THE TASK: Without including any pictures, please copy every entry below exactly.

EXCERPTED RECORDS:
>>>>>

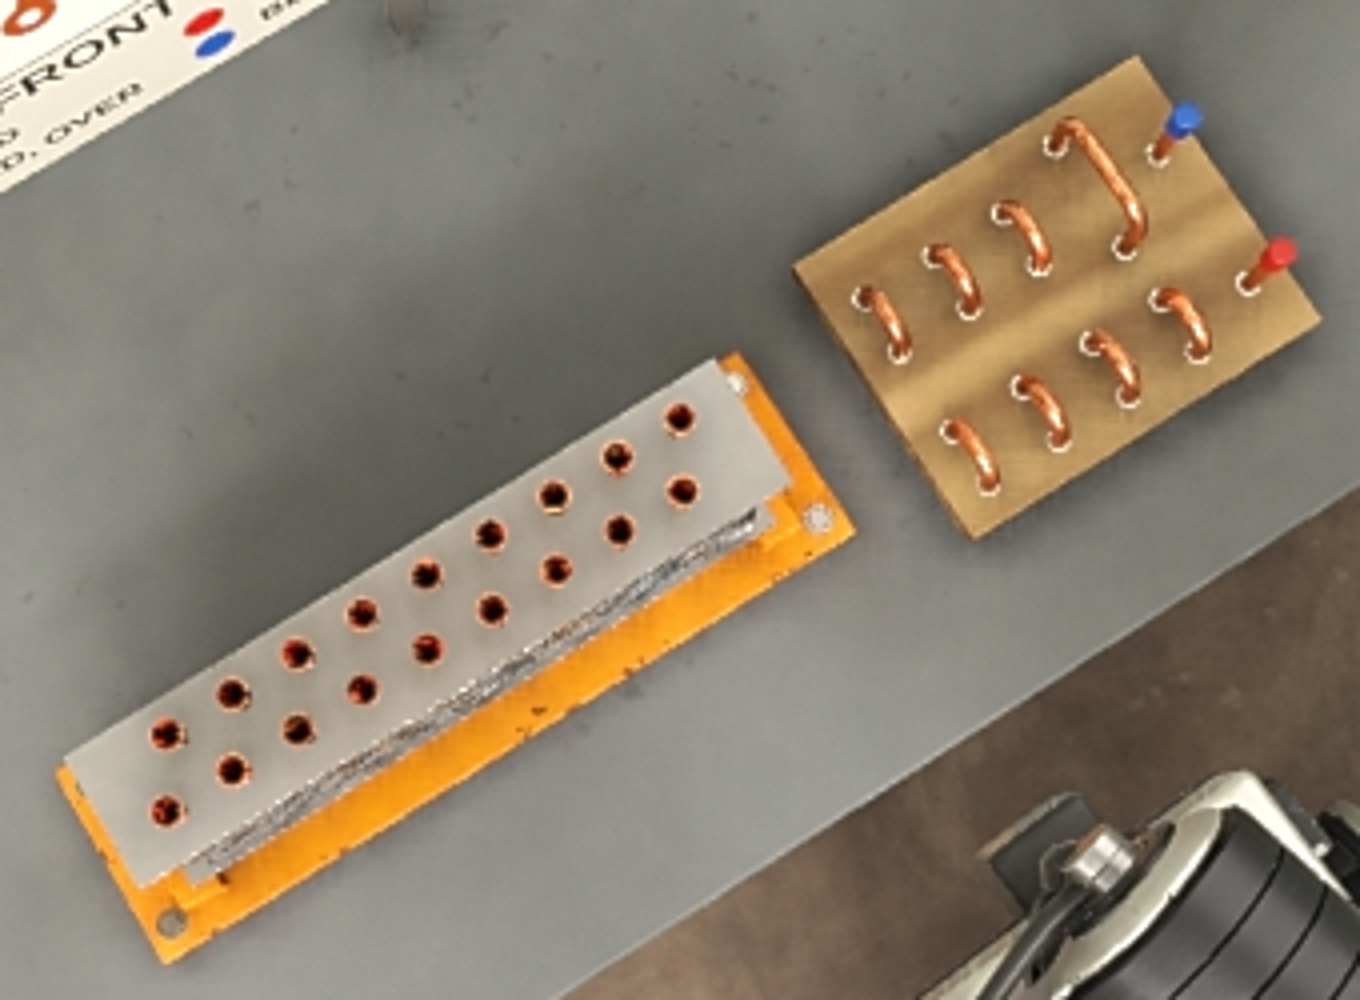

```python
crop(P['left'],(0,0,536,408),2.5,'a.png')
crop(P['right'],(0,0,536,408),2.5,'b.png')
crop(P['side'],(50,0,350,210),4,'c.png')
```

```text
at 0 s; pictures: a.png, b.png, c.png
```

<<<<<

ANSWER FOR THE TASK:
```python
crop(P['left'],(0,0,536,408),2.5,'a.png')
crop(P['right'],(0,0,536,408),2.5,'b.png')
crop(P['side'],(50,0,350,210),4,'c.png')
```

```text
at 0 s; pictures: a.png, b.png, c.png
```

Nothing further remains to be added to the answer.